Table 4.7 provides an example of the roles involved in purchase order A2395. In addition to these roles there would be additional ORDER ROLEs for the people involved in the purchase order, similar to the sales order model.

Table 4.7 Purchase Order Roles

Generic Order Roles and Contact Mechanisms

Should the sales order and purchase order models be combined to take advantage of similar data constructs that could simplify the systems design? Should the data model show relationships from the order to specific party role entities (SHIP TO CUSTOMER, BILL TO CUSTOMER, and so on), or leave the model flexible and relate the order to many ORDER ROLEs of ORDER ROLE TYPEs, thus facilitating easier database changes over time? Should the model show specific relationships to order role entities as well as flexible role types that could be changed easily?

This is really not just an issue limited to orders. Any transaction type entity will have many parties associated with it. This may be modeled more generically by showing a relationship to a transaction role (ORDER ROLE, SHIPMENT ROLE, INVOICE ROLE) of a ROLE TYPE and then associated with a PARTY. Alternatively, specific PARTY ROLE subtypes could be related to the transaction. For example, an ORDER may be related to the party role, BILL TO CUSTOMER, SHIP TO CUSTOMER, and so on.

The advantage of showing specific relationships to party roles such as BILL TO CUSTOMER and SHIP TO CUSTOMER is that the model can show and enforce business rules. For instance, perhaps there is a business rule that says there is one and only one BILL TO CUSTOMER associated with an order. Or perhaps the enterprise allows more than one BILL TO CUSTOMER, and this can be shown as well. The point is that the business rule of the enterprise is explicitly stated in the data model.

The other advantage of showing specific relationships is that the model is less abstract and easier to read. It is easier to comprehend that an order is associated with a BILL TO CUSTOMER instead of that orders are associated with many ORDER ROLEs of ROLE TYPEs and one of the instances of ROLE TYPE is “bill-to customer.”

The advantage of developing the data model with the transaction (i.e., ORDER, SHIPMENT, INVOICE) associated with more than one ROLE (ORDER ROLE, SHIPMENT ROLE, INVOICE ROLE) is that the data model, and the ensuing database design, is then much more flexible. The business rule could change from one bill-to customer to the allowance of many bill-to customers over time. If this flexible model is used, the underlying data structure does not have to be changed (although there may be a change needed to some code or a stored procedure). This structure would also allow additional roles to be added without changing the underlying data model or data structure.

Therefore, if the business rule is stable and not expected to change over time, then using the more specific data modeling method is preferable. Be careful, as it is common for one to think a data structure will not need to be changed and then invariably things change! If it is anticipated that the data model structure may need to change over time, then the more flexible way of modeling roles should be used.

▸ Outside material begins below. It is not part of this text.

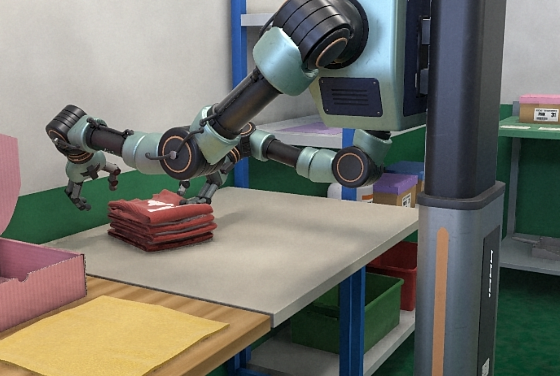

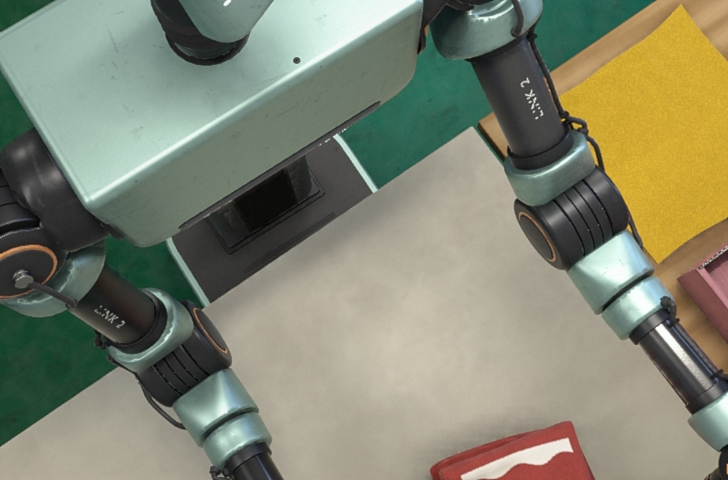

Figure 4.3 and 4.4 showed specific data models for modeling the sales and purchase order roles; Figure 4.5 shows an alternate, more flexible data model for modeling these roles and contact mechanisms.

Figures 4.5 shows that each ORDER may involve one or more ORDER ROLEs, each of which is assigned to a PARTY and is described by an ORDER ROLE TYPE. This structure accommodates handling any number of roles for either sales orders or purchase orders by storing the possible roles in ORDER ROLE TYPE and then relating them to the ORDER ROLE. Possible ORDER ROLE TYPES include “placing party,” “bill-to customer,” “internal organization taking order,” “placing customer,” “placing buyer,” “supplier,” “bill to purchaser,” “order entry person,” “order salesperson,” and “order autho-rizer.” Each ORDER ITEM may also have ORDER ITEM ROLEs of ORDER ITEM ROLE TYPEs, which could include “ship-to buyer,” “ship-to customer,” “installation customer contact,” and “installer.”

Each ORDER may have one or more ORDER CONTACT MECHANISMs, and each ORDER ITEM may have one or more ORDER ITEM CONTACT MECHANISMs in order to record the address, phone, fax, e-mail, or other contact mechanism to confirm, ship, bill, take, or install the order. The CONTACT MECHANISM PURPOSE TYPE maintains values such as “ship to,” “bill to,” “confirmation,” “placing,” or “taken via” to describe the role of the contact mechanism. The CONTACT MECHANISM entity stores the actual address, phone number, fax number, e-mail address, or other contact mechanism that was used in conjunction with the order.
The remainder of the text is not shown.